Read More: Contractors Ask for More Start-Up Time

Representing the contracting industry were Mike Martin, president, Carlson & Stewart, Marshall, Minn.; Bob Axelrod, president, Cooling Equipment Service, Elk Grove Village, Ill.; Steve Tibbets, owner, T&O Refrigeration, Fayetteville, Ga.; Jai Hoover, vice president, Remco, Allentown, Pa.; Ed Mattos, president, Remco; and Brent Beishuizen, service manager, Zone Mechanical, Chicago. Also participating in the start-ups discussion was Scott Martin, director of sustainable technologies, Hill Phoenix, Conyers, Ga.,

A full transcript of the discussion of start-ups, HVAC-refrigeration and technician training/recruitment follows. Read Part 1 of the transcript and the related story Refrigeration Roundtable: Enery Mavens.

All photos by Tim Ryan

Challenges with Store Start-Ups

SN: Steve, how much time does proper installation of refrigeration in a new store typically involve?

TIBBETTS: To completely start up a standard 50,000-square-foot store, including a pressure test, vacuum test, setting all TXV’s and fine-tuning the store, we need a month. When looking at stores that were started up 10 years ago, it’s easy to see the ones that were properly started up vs. the ones that weren’t. In general, a proper start-up leads to reduced leak rates.

HOOVER: No matter what the delay is, it always falls back on the refrigeration contractor to have that store up and running on that particular day.

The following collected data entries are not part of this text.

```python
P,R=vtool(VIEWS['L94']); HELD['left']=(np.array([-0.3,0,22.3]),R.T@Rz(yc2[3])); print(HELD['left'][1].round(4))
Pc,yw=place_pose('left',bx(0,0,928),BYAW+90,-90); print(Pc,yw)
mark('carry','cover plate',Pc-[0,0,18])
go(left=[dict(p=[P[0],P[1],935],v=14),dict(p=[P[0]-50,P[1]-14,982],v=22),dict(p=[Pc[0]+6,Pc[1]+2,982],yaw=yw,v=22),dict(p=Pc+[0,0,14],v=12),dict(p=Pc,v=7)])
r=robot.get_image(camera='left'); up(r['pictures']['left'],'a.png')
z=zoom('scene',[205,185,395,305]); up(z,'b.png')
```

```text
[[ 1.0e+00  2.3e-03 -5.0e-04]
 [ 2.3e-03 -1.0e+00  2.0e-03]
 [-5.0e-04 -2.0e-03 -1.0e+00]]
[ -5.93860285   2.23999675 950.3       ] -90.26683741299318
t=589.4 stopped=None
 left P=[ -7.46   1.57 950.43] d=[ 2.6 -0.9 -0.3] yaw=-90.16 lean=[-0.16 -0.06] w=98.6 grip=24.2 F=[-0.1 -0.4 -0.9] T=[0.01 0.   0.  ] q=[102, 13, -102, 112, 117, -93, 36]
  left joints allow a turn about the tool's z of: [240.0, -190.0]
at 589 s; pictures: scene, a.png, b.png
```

I call it the extreme make-over situation. You cannot accomplish what they want you to accomplish in that time frame without problems.

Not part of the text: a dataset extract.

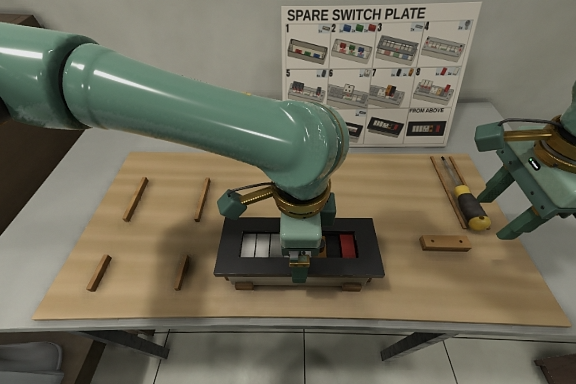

Refrigeration Roundtable retailers, from left: Jon Scanlan, Hy-Vee; Paul Anderson, Target; Howard Hehrer, formerly of Meijer; Ted Alwine, Martin’s Super Markets; Joe Gallego, formerly at BJ’s Wholesale; Scott Martin, Hill Phoenix.

And as soon as there is a problem, the contractor is pinned to the wall because it's my problem. It's not the electrician’s. It's not the plumber’s. It's the refrigeration guy’s because the case isn't cold. We need adequate time to get those stores started correctly and dial the system in. We're talking reasonable time — not extended amounts of time.

ANDERSON:  I think it goes back again to the size of the store.  A month may be right for a full-blown supermarket. You can reduce that time depending on the market area.

SCANLAN:  I think those stories really just go to show how much a partnership is valued. Typically it's operations or the GC [general contractor] steering the ship, and I know from [the refrigeration] guys on our side of the table, we're kind of a go-between. We would love to give you a month if it's a new store, whatever time is needed.  I think it comes down to a reality show at the end — virtually every one of our stores does — because there are so many unforeseen circumstances.

I think that partnership is huge because there is so much give and take, going down to the end; every one of our stores is the exact same way. We’ve been known to make fixture changes right up to the last minute, sometimes just a few weeks before we open.  Without that good working relationship, it doesn't work.

TIBBETTS: From the [retail] customer’s perspective, until they start selling groceries, nothing else really matters.  And we understand that pleasing the customer is what it’s all about.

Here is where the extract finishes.